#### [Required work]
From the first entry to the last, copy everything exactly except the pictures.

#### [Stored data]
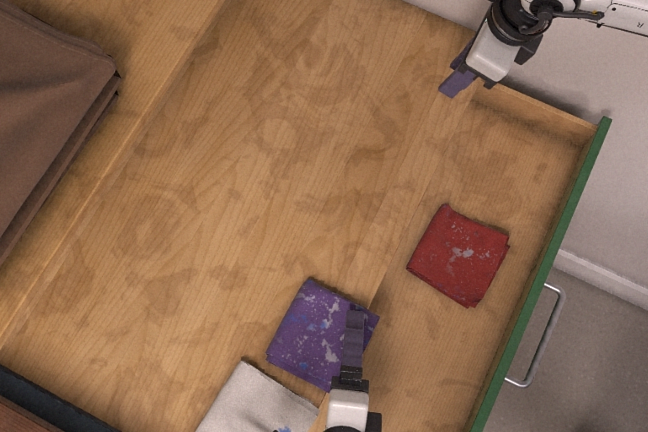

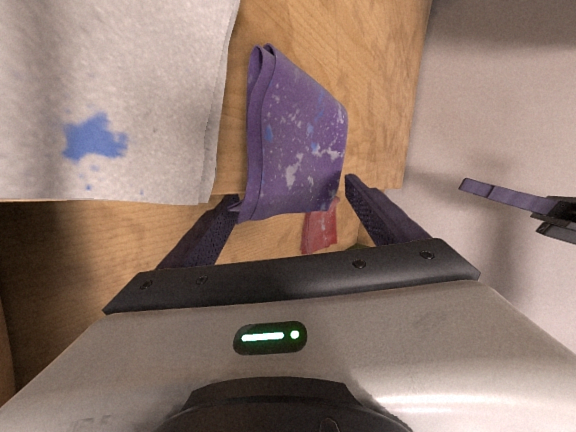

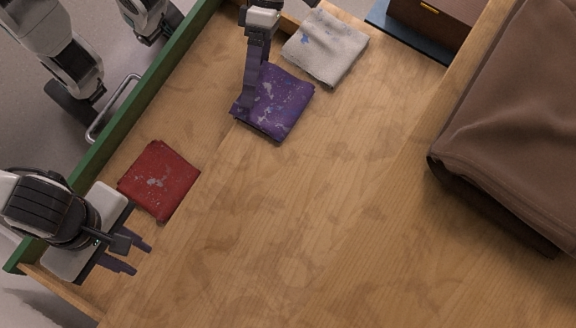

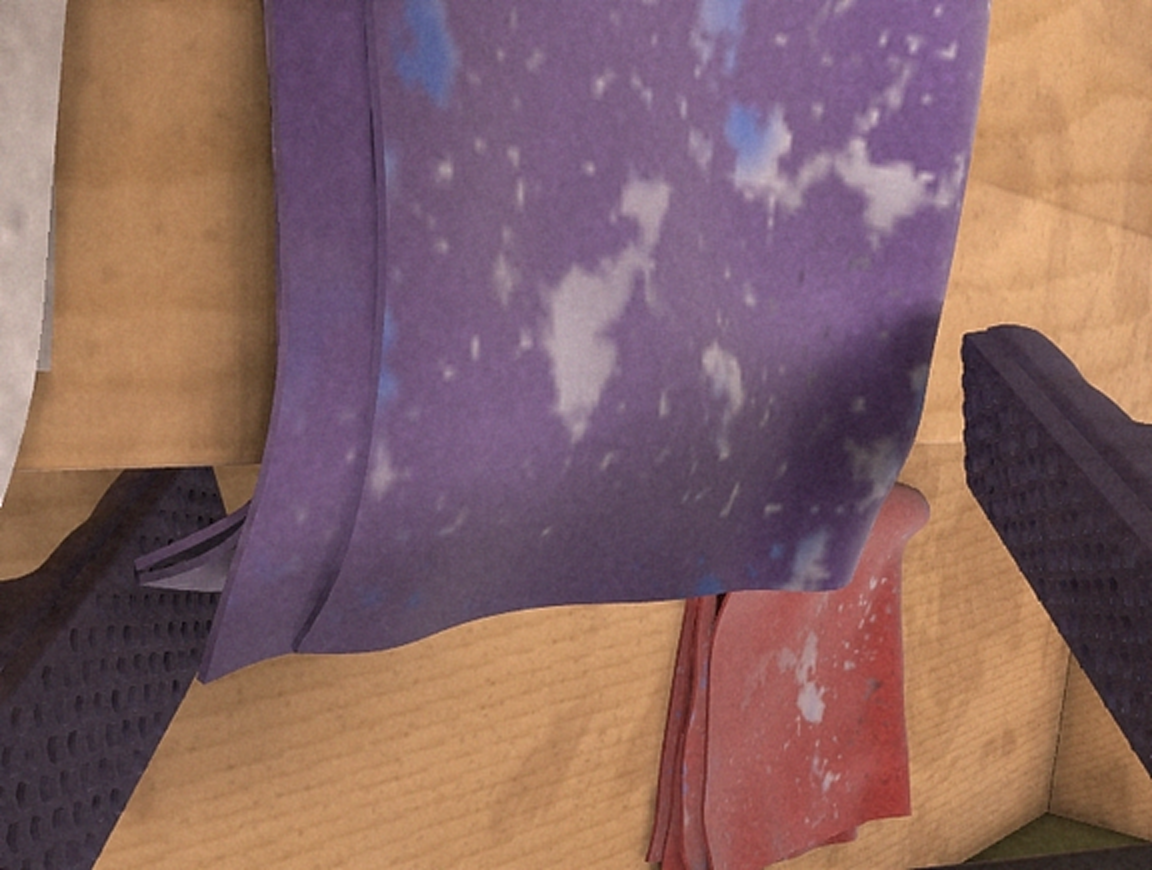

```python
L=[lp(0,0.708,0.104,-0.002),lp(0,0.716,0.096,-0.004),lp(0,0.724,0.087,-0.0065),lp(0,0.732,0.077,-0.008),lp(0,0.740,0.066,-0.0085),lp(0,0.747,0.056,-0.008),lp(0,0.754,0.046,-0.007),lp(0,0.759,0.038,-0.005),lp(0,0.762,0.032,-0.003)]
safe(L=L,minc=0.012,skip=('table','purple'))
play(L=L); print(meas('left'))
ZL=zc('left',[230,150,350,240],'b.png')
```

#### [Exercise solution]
```python
L=[lp(0,0.708,0.104,-0.002),lp(0,0.716,0.096,-0.004),lp(0,0.724,0.087,-0.0065),lp(0,0.732,0.077,-0.008),lp(0,0.740,0.066,-0.0085),lp(0,0.747,0.056,-0.008),lp(0,0.754,0.046,-0.007),lp(0,0.759,0.038,-0.005),lp(0,0.762,0.032,-0.003)]
safe(L=L,minc=0.012,skip=('table','purple'))
play(L=L); print(meas('left'))
ZL=zc('left',[230,150,350,240],'b.png')
```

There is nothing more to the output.